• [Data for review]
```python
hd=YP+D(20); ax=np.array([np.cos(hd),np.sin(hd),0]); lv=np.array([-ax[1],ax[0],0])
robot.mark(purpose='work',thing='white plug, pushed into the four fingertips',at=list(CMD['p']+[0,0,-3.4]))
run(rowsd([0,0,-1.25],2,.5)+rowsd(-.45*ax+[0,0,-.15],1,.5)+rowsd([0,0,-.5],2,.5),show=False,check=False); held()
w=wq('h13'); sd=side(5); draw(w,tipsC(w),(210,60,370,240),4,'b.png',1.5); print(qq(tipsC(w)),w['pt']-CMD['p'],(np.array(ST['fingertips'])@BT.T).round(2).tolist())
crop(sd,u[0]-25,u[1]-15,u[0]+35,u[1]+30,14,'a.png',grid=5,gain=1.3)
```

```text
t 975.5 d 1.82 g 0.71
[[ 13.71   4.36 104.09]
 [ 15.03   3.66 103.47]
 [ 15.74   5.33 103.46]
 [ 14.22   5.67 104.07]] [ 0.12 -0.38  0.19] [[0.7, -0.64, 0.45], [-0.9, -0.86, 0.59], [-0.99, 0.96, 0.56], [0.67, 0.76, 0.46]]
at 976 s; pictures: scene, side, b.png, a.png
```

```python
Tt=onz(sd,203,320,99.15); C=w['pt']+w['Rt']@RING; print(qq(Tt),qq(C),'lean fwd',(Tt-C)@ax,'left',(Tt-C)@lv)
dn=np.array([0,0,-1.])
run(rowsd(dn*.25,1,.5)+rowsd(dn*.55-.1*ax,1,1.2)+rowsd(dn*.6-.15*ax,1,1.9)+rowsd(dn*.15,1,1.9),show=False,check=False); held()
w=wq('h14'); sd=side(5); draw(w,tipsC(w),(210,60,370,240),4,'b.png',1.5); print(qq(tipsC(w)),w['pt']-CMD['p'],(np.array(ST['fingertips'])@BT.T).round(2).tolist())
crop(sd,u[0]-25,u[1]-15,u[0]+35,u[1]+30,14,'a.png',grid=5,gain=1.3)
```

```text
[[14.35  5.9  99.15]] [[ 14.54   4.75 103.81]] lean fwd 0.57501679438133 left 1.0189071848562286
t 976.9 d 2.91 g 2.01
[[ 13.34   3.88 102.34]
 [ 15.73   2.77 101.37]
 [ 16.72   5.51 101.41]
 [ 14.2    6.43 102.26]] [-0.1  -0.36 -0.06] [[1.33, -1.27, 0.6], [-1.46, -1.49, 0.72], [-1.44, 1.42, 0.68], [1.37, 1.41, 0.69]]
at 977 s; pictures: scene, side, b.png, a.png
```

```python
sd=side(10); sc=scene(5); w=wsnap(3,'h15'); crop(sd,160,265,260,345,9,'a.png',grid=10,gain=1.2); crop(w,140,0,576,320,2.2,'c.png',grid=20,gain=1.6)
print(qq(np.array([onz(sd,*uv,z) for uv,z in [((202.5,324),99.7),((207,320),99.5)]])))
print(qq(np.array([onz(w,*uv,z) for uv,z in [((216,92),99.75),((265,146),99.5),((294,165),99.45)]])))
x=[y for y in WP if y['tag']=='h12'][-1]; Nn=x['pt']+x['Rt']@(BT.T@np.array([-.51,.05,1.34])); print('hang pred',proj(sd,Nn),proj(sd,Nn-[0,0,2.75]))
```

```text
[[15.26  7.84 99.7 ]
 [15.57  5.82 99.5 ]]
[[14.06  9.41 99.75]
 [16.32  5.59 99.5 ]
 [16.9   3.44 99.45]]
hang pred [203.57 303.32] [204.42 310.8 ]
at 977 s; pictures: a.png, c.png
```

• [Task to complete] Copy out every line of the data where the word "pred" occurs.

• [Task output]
x=[y for y in WP if y['tag']=='h12'][-1]; Nn=x['pt']+x['Rt']@(BT.T@np.array([-.51,.05,1.34])); print('hang pred',proj(sd,Nn),proj(sd,Nn-[0,0,2.75]))
hang pred [203.57 303.32] [204.42 310.8 ]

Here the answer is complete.